The right to believe, to worship and witness
The right to change one’s belief or religion
The right to join together and express one’s belief
AZERBAIJAN: Why a fine with no notice of a trial?
In the second such case known to Forum 18 News Service so far in 2011, Azerbaijan has imposed a fine for religious activity without state permission - without informing the victim she was being tried for this "offence". Jehovah's Witness Rasmiyya Karimova was warned by police in Gakh in north-western Azerbaijan not to conduct religious activity after a raid on her home in November 2010. However, although she was verbally told by a police officer that she would be fined 100 Manats, or three weeks' average wages, the first time she knew of a trial was when she received a court document informing her that she had been found guilty under Article 299.0.2 of the Code of Administrative Offences ("Infringement of the regulations on organising religious meetings or events"). The court document said that if she failed to pay the fine within the next ten days, bailiffs would seize property from her home to meet the fine. She has appealed, but has yet to receive an answer. The first such victim of a "trial" without notification was a Protestant fined for leading unregistered worship.
Meanwhile, imprisoned Jehovah's Witness conscientious objector Farid Mammedov is preparing a case at the European Court of Human Rights (ECtHR) in Strasbourg after Azerbaijan's Supreme Court rejected his final appeal against his nine-month prison sentence, Jehovah's Witnesses told Forum 18. Two other conscientious objectors sentenced earlier are awaiting decisions by the ECtHR as to whether their cases against Azerbaijan can be heard (see F18News 22 February 2011 http://www.forum18.org/Archive.php?article_id=1544).
Increasing restrictions on religious freedom
Azerbaijan has been steadily increasing restrictions on freedom of religion or belief in recent years. In 2009, the Religion Law was twice amended, and new punishments for exercising the right to freedom of religion or belief were introduced into the Criminal Code and the Code of Administrative Offences. In December 2010, fines for religious activity under the Administrative Code were increased up to 20-fold (see F18News 7 January 2011 http://www.forum18.org/Archive.php?article_id=1527).
These increasing restrictions are being put into action. In January 2011 alone: teachers and a local official prevented school-age boys attending Friday prayers at the only mosque in Yevlakh [Yevlax]; a Protestant in northern Azerbaijan, Ilham Balabeyov, was fined three weeks' average local wages in his absence for leading unregistered worship; and the former leader of the Seventh-day Adventist Church in Azerbaijan, Russian citizen Ivan Uzun, was deported to punish him for his religious activity after a Saturday service was raided in the capital Baku. Another Adventist, Moldovan citizen Gheorghiy Sobor, was finally able to return to his wife and children in Baku on 11 February, eight weeks after being denied re-entry to Azerbaijan to punish him for his religious activity (see F18News 16 February 2011 http://www.forum18.org/Archive.php?article_id=1541).

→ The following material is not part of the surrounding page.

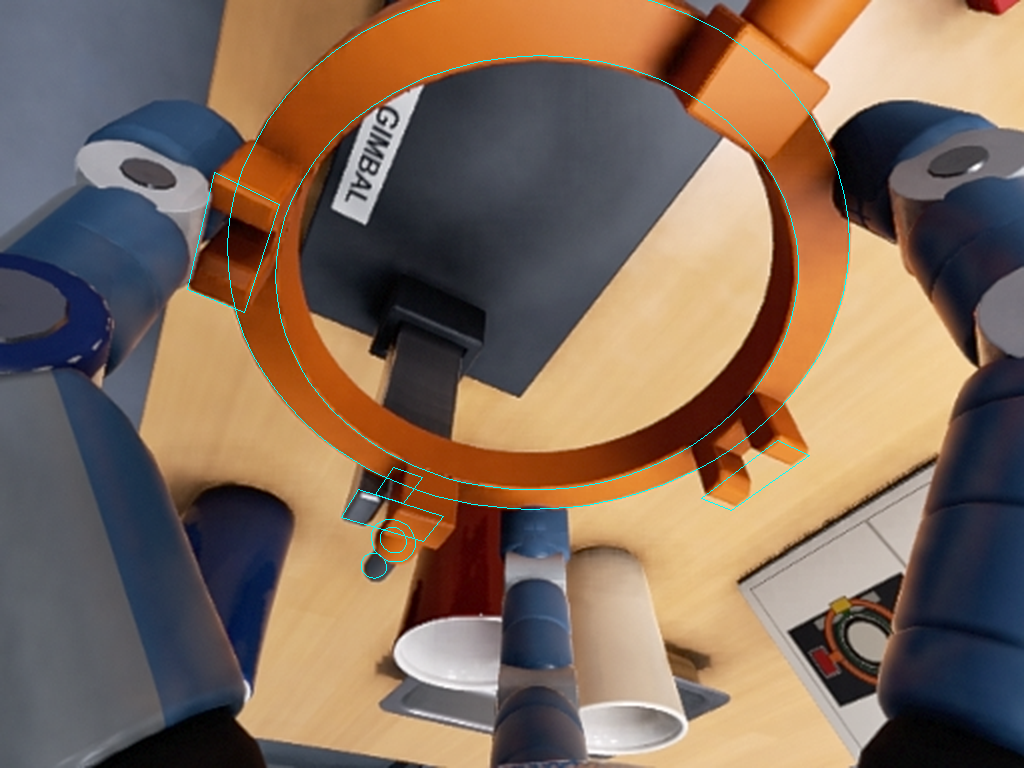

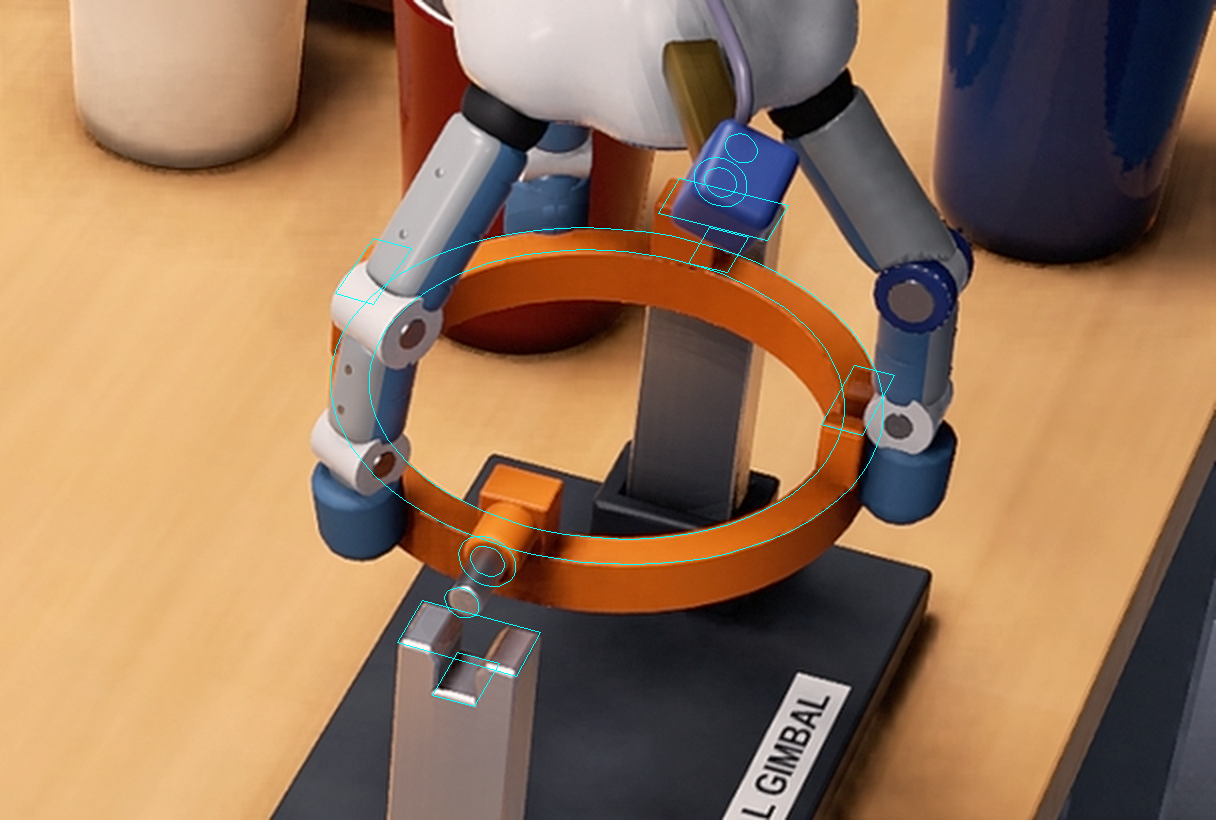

The 2009 Religion Law amendments banned unregistered religious activity and required all religious communities to re-register. This is the latest of several re-registration demands since Azerbaijan regained independence in 1991. As of 21 February, nearly 14 months after the re-registration deadline, only 510 religious communities had gained registration, according to the website of the State Committee for Work with Religious Organisations in Baku. Many communities – including Muslims, almost all Protestant communities, Jehovah's Witnesses, as well as Baku's Catholic parish – have failed so far to get re-registration (see F18News 24 January 2011 http://www.forum18.org/Archive.php?article_id=1531).
Fined in her absence
A 14 January 2011 document from the head of the Gakh District Court bailiffs, Elburus Hajiev, seen by Forum 18, informed Jehovah's Witness Karimova that on 28 December 2010 she had been found guilty under Article 299.0.2 of the Code of Administrative Offences. This punishes "Infringement of the regulations on organising religious meetings or events".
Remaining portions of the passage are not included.